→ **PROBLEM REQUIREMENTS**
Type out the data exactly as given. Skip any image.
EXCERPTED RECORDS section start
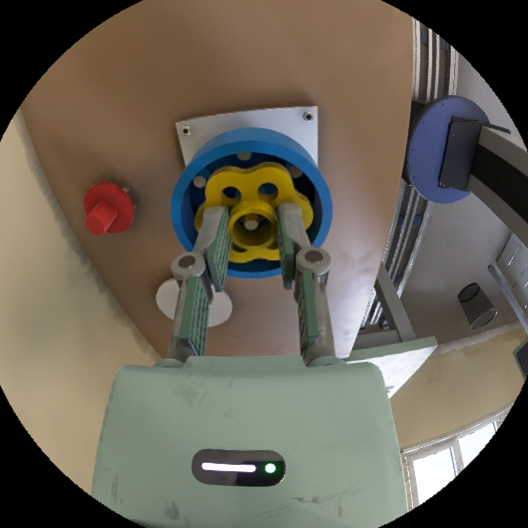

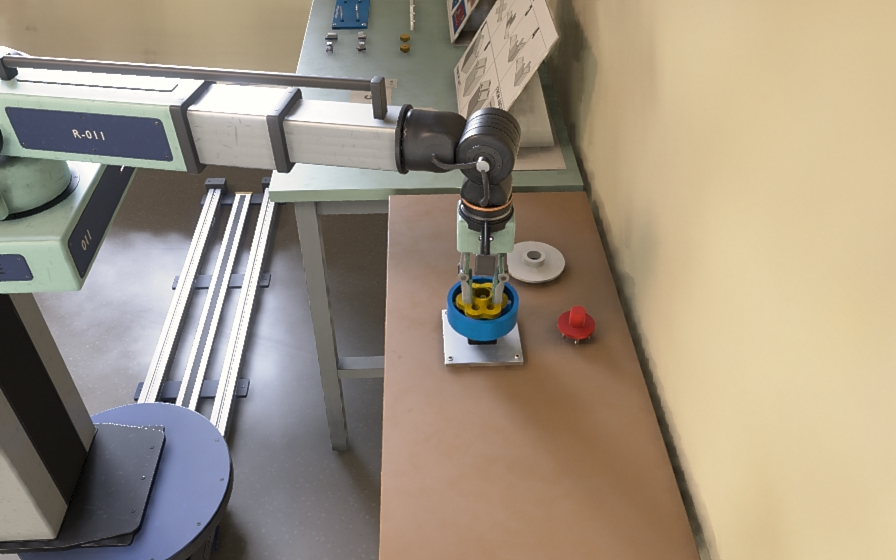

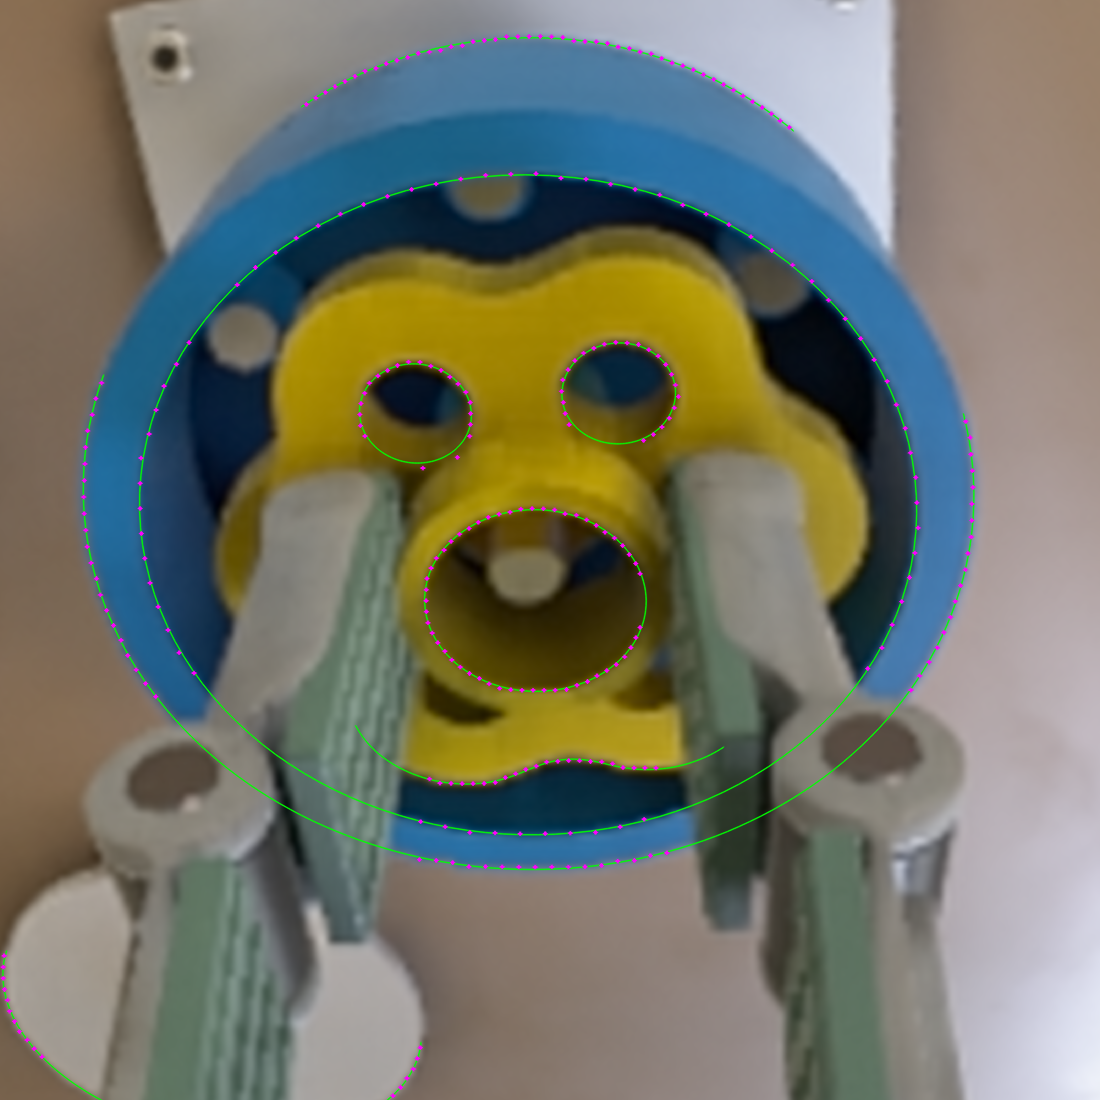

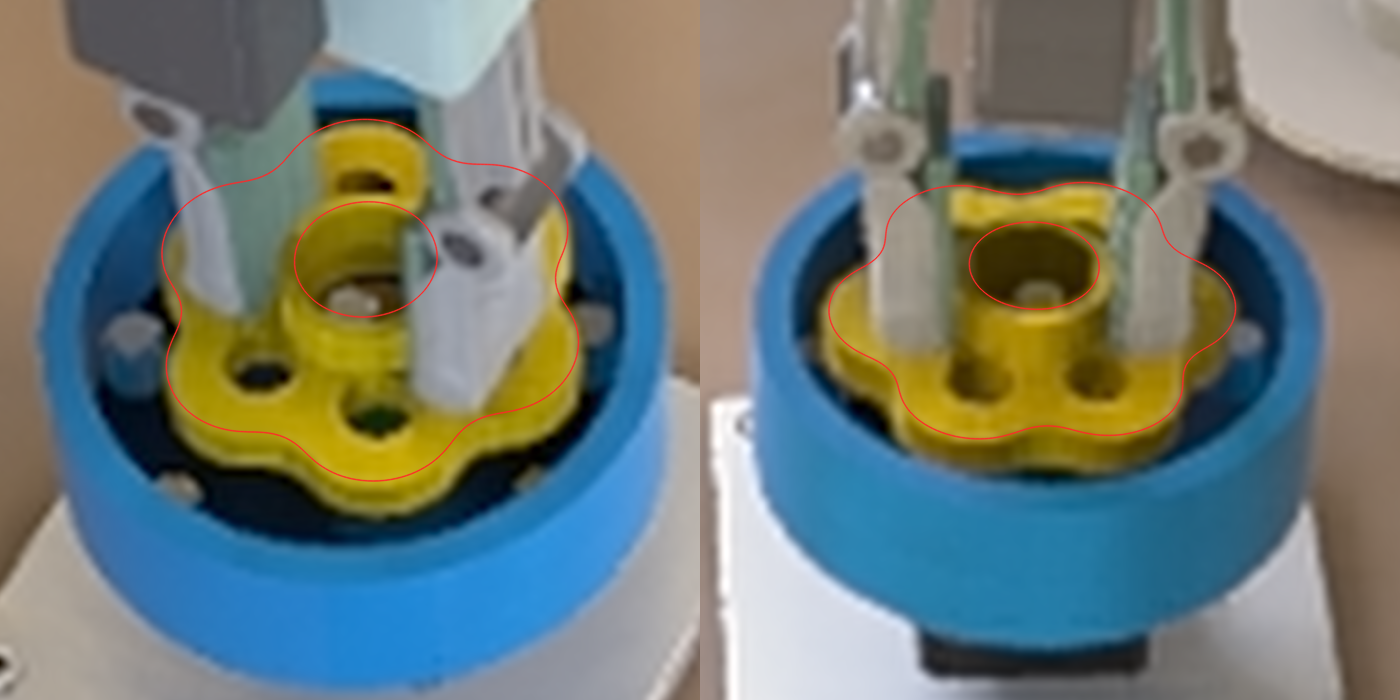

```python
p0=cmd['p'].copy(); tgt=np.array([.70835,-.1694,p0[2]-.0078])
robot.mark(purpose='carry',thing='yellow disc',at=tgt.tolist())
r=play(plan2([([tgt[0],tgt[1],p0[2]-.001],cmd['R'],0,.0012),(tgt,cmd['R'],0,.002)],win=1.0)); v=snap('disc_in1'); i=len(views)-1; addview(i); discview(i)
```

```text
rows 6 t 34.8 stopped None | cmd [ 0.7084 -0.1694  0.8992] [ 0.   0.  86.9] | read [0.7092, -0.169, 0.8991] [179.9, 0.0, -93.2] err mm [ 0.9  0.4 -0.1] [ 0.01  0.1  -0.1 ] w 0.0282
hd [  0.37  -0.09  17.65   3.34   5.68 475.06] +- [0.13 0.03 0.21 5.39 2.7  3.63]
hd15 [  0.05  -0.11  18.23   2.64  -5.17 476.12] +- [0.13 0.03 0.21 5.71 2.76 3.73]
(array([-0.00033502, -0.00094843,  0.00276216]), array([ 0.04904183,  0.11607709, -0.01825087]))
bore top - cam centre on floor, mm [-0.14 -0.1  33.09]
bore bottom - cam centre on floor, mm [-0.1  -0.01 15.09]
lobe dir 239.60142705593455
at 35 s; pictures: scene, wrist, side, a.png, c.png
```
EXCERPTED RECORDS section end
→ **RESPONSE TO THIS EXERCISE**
```python
p0=cmd['p'].copy(); tgt=np.array([.70835,-.1694,p0[2]-.0078])
robot.mark(purpose='carry',thing='yellow disc',at=tgt.tolist())
r=play(plan2([([tgt[0],tgt[1],p0[2]-.001],cmd['R'],0,.0012),(tgt,cmd['R'],0,.002)],win=1.0)); v=snap('disc_in1'); i=len(views)-1; addview(i); discview(i)
```

```text
rows 6 t 34.8 stopped None | cmd [ 0.7084 -0.1694  0.8992] [ 0.   0.  86.9] | read [0.7092, -0.169, 0.8991] [179.9, 0.0, -93.2] err mm [ 0.9  0.4 -0.1] [ 0.01  0.1  -0.1 ] w 0.0282
hd [  0.37  -0.09  17.65   3.34   5.68 475.06] +- [0.13 0.03 0.21 5.39 2.7  3.63]
hd15 [  0.05  -0.11  18.23   2.64  -5.17 476.12] +- [0.13 0.03 0.21 5.71 2.76 3.73]
(array([-0.00033502, -0.00094843,  0.00276216]), array([ 0.04904183,  0.11607709, -0.01825087]))
bore top - cam centre on floor, mm [-0.14 -0.1  33.09]
bore bottom - cam centre on floor, mm [-0.1  -0.01 15.09]
lobe dir 239.60142705593455
at 35 s; pictures: scene, wrist, side, a.png, c.png
```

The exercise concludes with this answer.